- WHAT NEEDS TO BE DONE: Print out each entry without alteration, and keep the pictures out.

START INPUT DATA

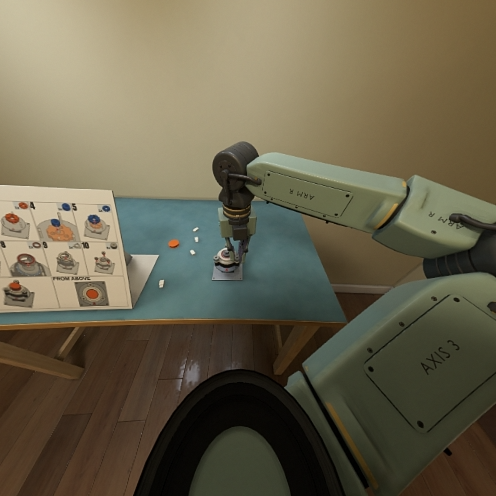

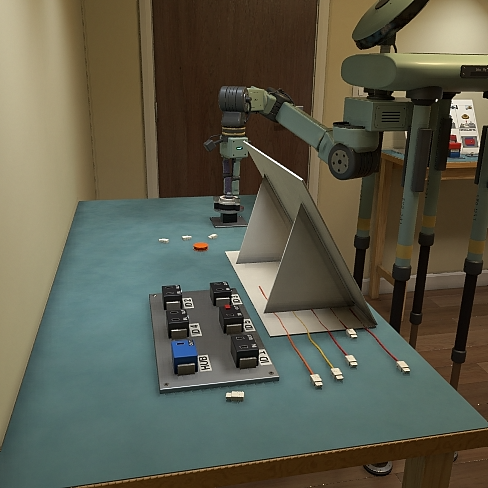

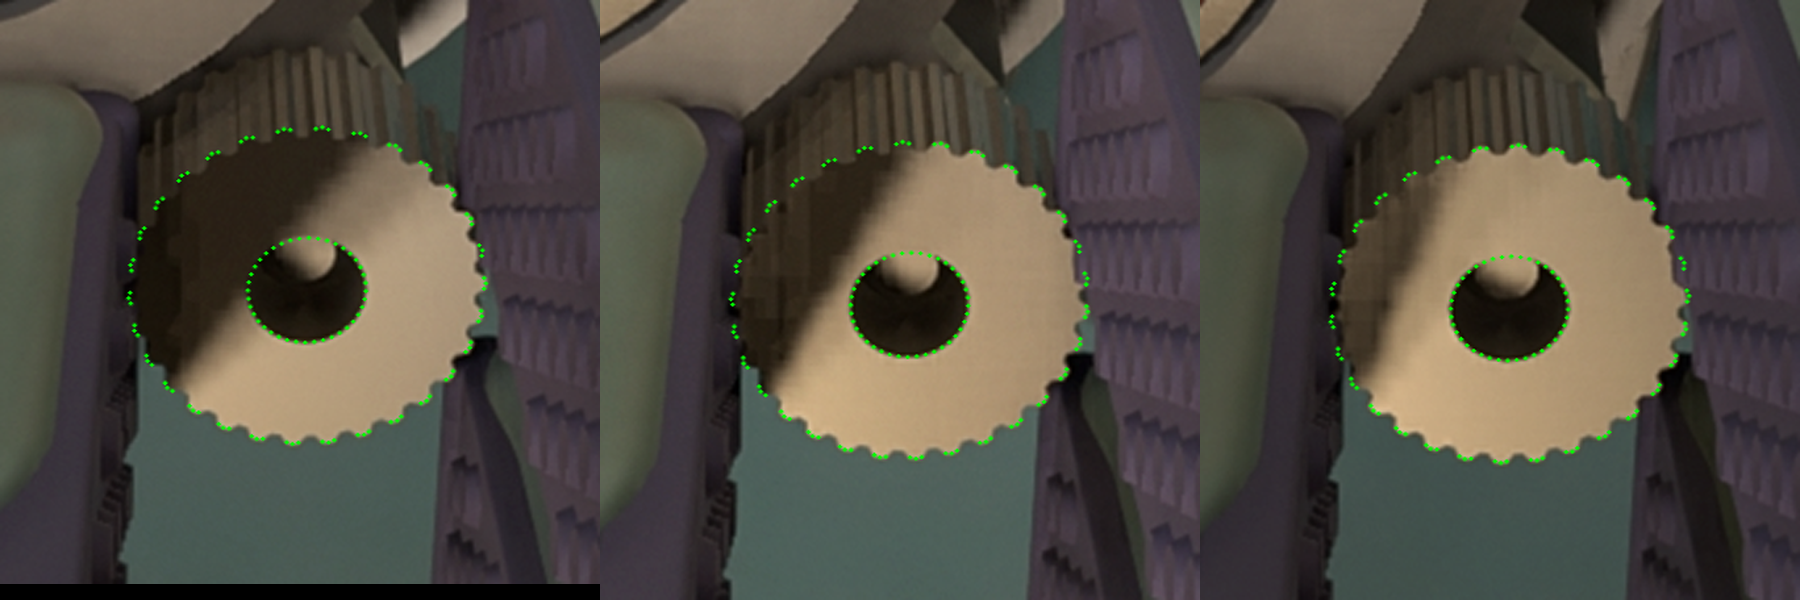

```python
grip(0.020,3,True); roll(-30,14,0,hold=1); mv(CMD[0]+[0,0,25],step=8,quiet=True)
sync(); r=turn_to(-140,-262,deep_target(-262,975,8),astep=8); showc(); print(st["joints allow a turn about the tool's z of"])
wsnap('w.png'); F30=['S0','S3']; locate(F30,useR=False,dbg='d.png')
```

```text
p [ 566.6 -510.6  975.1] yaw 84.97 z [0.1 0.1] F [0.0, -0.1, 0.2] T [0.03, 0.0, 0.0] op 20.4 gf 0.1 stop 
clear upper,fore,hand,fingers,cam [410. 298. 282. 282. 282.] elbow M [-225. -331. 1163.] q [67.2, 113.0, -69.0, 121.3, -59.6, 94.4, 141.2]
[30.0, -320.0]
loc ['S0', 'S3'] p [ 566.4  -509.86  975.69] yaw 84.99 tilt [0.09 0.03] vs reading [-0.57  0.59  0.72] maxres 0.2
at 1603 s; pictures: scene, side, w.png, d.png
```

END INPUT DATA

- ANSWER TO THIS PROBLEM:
```python
grip(0.020,3,True); roll(-30,14,0,hold=1); mv(CMD[0]+[0,0,25],step=8,quiet=True)
sync(); r=turn_to(-140,-262,deep_target(-262,975,8),astep=8); showc(); print(st["joints allow a turn about the tool's z of"])
wsnap('w.png'); F30=['S0','S3']; locate(F30,useR=False,dbg='d.png')
```

```text
p [ 566.6 -510.6  975.1] yaw 84.97 z [0.1 0.1] F [0.0, -0.1, 0.2] T [0.03, 0.0, 0.0] op 20.4 gf 0.1 stop 
clear upper,fore,hand,fingers,cam [410. 298. 282. 282. 282.] elbow M [-225. -331. 1163.] q [67.2, 113.0, -69.0, 121.3, -59.6, 94.4, 141.2]
[30.0, -320.0]
loc ['S0', 'S3'] p [ 566.4  -509.86  975.69] yaw 84.99 tilt [0.09 0.03] vs reading [-0.57  0.59  0.72] maxres 0.2
at 1603 s; pictures: scene, side, w.png, d.png
```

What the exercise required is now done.